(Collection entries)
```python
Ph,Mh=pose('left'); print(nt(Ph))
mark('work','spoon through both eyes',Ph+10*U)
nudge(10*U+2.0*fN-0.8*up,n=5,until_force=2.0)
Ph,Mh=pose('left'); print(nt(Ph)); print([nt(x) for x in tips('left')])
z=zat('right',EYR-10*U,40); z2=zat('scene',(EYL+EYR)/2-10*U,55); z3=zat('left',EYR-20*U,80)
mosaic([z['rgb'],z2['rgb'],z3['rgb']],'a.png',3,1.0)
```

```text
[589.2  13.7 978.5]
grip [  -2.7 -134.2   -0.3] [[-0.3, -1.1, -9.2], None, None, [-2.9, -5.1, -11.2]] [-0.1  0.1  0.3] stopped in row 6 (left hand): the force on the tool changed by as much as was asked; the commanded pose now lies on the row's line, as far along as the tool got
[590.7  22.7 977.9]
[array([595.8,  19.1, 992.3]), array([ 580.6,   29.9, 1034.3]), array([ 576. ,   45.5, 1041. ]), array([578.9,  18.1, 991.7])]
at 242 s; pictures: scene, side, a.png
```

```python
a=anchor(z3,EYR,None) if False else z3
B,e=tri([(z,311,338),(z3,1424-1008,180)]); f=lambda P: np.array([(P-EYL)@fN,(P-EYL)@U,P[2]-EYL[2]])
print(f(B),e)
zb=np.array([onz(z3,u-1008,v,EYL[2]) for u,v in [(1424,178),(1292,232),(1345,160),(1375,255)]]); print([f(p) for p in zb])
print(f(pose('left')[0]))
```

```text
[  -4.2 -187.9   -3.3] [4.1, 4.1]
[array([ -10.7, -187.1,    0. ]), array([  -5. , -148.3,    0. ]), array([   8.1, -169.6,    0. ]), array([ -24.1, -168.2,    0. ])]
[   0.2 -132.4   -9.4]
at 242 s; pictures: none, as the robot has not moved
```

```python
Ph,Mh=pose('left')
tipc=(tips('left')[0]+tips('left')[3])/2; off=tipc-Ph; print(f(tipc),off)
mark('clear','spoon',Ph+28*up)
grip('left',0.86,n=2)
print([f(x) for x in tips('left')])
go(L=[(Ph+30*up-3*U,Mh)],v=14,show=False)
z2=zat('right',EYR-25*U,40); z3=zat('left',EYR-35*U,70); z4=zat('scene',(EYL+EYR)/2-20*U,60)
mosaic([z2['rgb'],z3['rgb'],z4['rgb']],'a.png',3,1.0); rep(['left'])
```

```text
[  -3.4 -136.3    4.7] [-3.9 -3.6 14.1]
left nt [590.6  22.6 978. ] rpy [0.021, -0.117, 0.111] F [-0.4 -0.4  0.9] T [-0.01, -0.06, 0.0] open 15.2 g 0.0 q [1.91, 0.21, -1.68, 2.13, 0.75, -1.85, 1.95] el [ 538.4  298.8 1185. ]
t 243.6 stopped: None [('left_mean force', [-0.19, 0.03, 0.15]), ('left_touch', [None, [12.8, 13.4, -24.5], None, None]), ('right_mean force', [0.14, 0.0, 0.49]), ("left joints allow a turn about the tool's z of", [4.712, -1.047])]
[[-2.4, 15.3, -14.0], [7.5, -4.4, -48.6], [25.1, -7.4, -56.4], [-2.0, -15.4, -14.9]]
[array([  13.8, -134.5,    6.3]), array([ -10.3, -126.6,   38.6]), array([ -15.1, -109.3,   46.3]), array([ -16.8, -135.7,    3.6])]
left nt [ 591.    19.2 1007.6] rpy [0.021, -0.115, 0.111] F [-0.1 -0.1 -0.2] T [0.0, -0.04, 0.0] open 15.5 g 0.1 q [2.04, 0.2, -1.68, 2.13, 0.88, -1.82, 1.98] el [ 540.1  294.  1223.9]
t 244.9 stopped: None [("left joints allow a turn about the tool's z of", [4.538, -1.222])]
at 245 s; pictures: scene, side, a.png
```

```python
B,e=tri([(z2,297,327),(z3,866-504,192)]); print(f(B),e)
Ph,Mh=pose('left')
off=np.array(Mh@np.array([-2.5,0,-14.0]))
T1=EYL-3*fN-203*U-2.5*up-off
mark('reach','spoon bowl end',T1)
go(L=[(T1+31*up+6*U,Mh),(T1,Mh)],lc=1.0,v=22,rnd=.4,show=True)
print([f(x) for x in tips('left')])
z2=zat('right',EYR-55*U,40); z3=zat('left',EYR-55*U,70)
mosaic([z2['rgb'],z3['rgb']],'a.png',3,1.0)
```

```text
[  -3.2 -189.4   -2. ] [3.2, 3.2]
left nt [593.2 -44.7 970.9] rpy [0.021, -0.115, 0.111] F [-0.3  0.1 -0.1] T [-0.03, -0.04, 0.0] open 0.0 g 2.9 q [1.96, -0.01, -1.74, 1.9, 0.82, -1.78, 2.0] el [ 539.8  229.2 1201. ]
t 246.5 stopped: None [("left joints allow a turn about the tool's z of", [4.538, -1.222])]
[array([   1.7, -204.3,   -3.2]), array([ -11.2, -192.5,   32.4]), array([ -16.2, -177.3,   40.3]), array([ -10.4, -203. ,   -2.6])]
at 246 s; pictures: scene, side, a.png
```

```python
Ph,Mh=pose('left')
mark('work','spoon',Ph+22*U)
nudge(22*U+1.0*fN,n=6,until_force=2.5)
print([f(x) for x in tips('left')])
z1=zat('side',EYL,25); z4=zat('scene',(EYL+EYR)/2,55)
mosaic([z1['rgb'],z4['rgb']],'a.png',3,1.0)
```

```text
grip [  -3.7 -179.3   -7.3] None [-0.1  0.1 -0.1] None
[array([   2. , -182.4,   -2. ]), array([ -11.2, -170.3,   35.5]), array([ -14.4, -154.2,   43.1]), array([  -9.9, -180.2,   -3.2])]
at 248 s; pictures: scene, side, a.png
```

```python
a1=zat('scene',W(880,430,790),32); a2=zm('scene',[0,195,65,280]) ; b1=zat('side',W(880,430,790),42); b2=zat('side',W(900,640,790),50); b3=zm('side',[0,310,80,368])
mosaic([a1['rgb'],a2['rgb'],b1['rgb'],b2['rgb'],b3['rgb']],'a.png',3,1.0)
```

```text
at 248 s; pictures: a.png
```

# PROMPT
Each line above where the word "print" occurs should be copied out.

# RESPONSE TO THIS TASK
Ph,Mh=pose('left'); print(nt(Ph))
Ph,Mh=pose('left'); print(nt(Ph)); print([nt(x) for x in tips('left')])
print(f(B),e)
zb=np.array([onz(z3,u-1008,v,EYL[2]) for u,v in [(1424,178),(1292,232),(1345,160),(1375,255)]]); print([f(p) for p in zb])
print(f(pose('left')[0]))
tipc=(tips('left')[0]+tips('left')[3])/2; off=tipc-Ph; print(f(tipc),off)
print([f(x) for x in tips('left')])
B,e=tri([(z2,297,327),(z3,866-504,192)]); print(f(B),e)
print([f(x) for x in tips('left')])
print([f(x) for x in tips('left')])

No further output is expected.